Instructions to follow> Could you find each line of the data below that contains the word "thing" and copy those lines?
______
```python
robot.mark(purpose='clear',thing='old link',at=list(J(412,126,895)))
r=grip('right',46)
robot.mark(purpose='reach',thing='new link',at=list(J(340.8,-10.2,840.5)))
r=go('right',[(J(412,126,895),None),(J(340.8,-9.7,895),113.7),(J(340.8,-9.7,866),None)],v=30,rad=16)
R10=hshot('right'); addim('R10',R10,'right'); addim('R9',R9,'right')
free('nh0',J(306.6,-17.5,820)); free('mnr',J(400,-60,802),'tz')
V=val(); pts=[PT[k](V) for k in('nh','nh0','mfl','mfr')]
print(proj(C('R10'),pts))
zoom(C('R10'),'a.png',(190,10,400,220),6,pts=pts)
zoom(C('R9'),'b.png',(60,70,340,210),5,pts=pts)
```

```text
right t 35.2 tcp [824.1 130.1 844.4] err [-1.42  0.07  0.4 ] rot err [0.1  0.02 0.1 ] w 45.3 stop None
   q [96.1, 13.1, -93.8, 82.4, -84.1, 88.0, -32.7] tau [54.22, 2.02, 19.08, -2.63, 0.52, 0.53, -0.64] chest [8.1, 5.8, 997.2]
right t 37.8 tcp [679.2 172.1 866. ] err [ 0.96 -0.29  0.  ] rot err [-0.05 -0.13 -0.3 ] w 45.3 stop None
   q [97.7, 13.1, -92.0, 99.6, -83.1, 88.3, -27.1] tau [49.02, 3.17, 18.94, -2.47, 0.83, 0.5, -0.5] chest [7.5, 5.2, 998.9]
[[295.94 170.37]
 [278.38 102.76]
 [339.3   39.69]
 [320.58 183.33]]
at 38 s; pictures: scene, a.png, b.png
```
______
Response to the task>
robot.mark(purpose='clear',thing='old link',at=list(J(412,126,895)))
robot.mark(purpose='reach',thing='new link',at=list(J(340.8,-10.2,840.5)))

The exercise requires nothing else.